I. Subject Matter Jurisdiction
The Complaint indicates that this Court has subject matter jurisdiction over this case pursuant to 28 U.S.C. §§ 1331 and 1332(d)(2). Plaintiffs' FAC alleges a RICO conspiracy in violation of 18 U.S.C. § 1962, thus giving rise to federal question jurisdiction pursuant to 28 U.S.C. § 1331. Additionally, Plaintiffs have alleged class claims that confer jurisdiction upon this court pursuant to 28 U.S.C. § 1332(d)(2).
a. The Rooker-Feldman Doctrine Mandates that this Court Abstain from Exercising Subject Matter Jurisdiction over Orders of Final Judgment
Despite the initial indication that this Court has subject matter jurisdiction, the Rooker-Feldman doctrine requires this Court to abstain from exercising subject matter jurisdiction over state court final judgments.

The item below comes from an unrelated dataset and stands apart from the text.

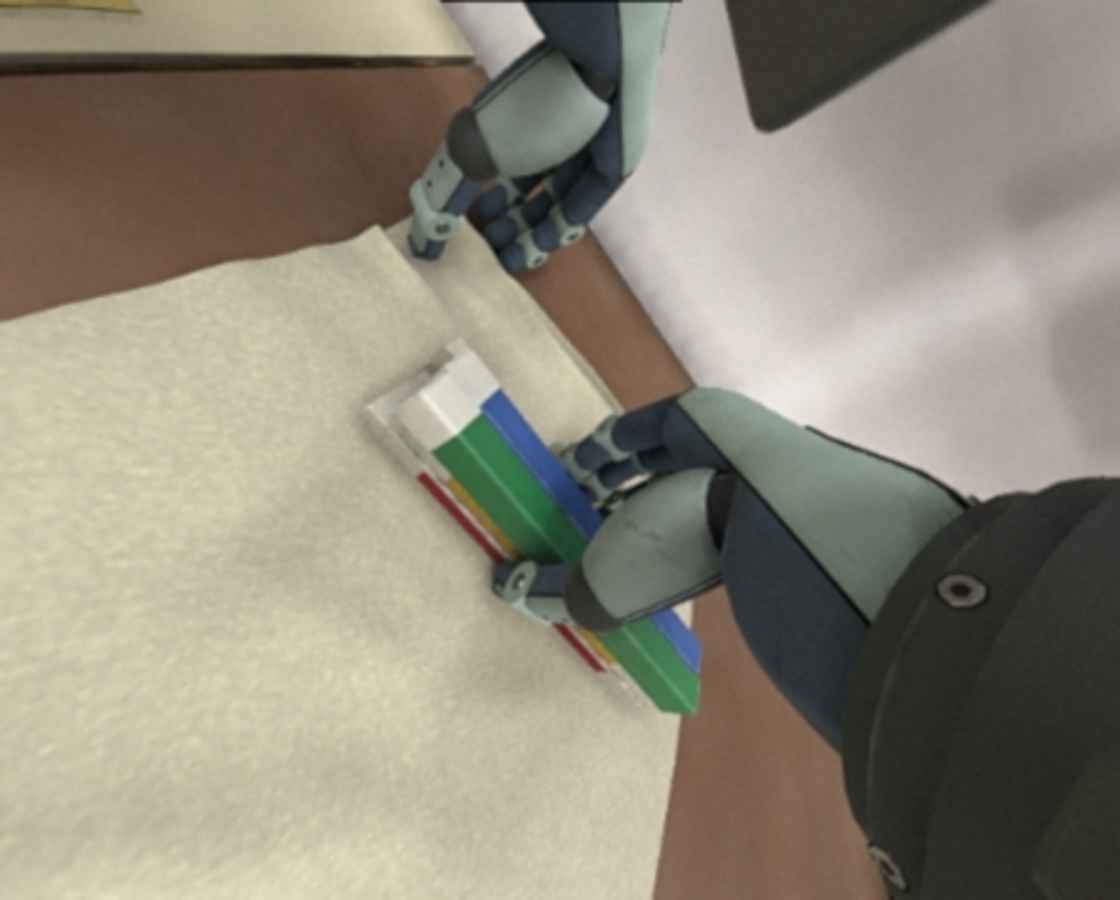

Because the existence of subject matter jurisdiction is a threshold question, the Court must resolve jurisdictional issues before delving into the merits of a dispute. See McCrory v. Administrator of Federal Emergency Management Agency of U.S. Dept. of Homeland Sec., 22 F.Supp.3d 279, 286-87 (S.D.N.Y. 2014). This Court, however, cannot determine the applicability of the Rooker-Feldman doctrine to Plaintiffs' claims in their entirety based on the FAC in its current state.
"Underlying the Rooker-Feldman doctrine is the principle, expressed by Congress in 28 U.S.C. § 1257, that within the federal judicial system, only the Supreme Court may review state-court decisions." Green. v. Mattingly, 585 F.3d 97, 101 (2d Cir. 2009) (quoting Hoblock v. Albany County Bd. of Elections, 422 F.3d 77, 85 (2d Cir. 2005)). For the Rooker-Feldman doctrine to apply, four requirements must be met: "(1) the federal-court plaintiff must have lost in state court; (2) the plaintiff must complain of injuries cause by a state-court judgment; (3) the plaintiff must invite district court review and rejection of that judgment; and (4) the state-court judgment must have been rendered before the district court proceedings commenced." Sung Cho v. City of New York, 910 F.3d 639, 644-45 (2d Cir. 2018). The Rooker-Feldman doctrine is meant to be narrowly interpreted and only apply to "cases brought by state-court losers complaining of injuries caused by state-court judgments rendered before the district court proceedings commenced and inviting district court review and rejection of those judgments." Id. (citing Exxon Mobil Corp. v. Saudi Basic Industries Corp., 544 U.S. 280 (2005)). In those cases, however, the Rooker-Feldman doctrine requires a federal district court to abstain from exercising subject-matter jurisdiction. See Fernandez v. Turetsky, 645 Fed.Appx. 103, 104 (2d Cir. 2016).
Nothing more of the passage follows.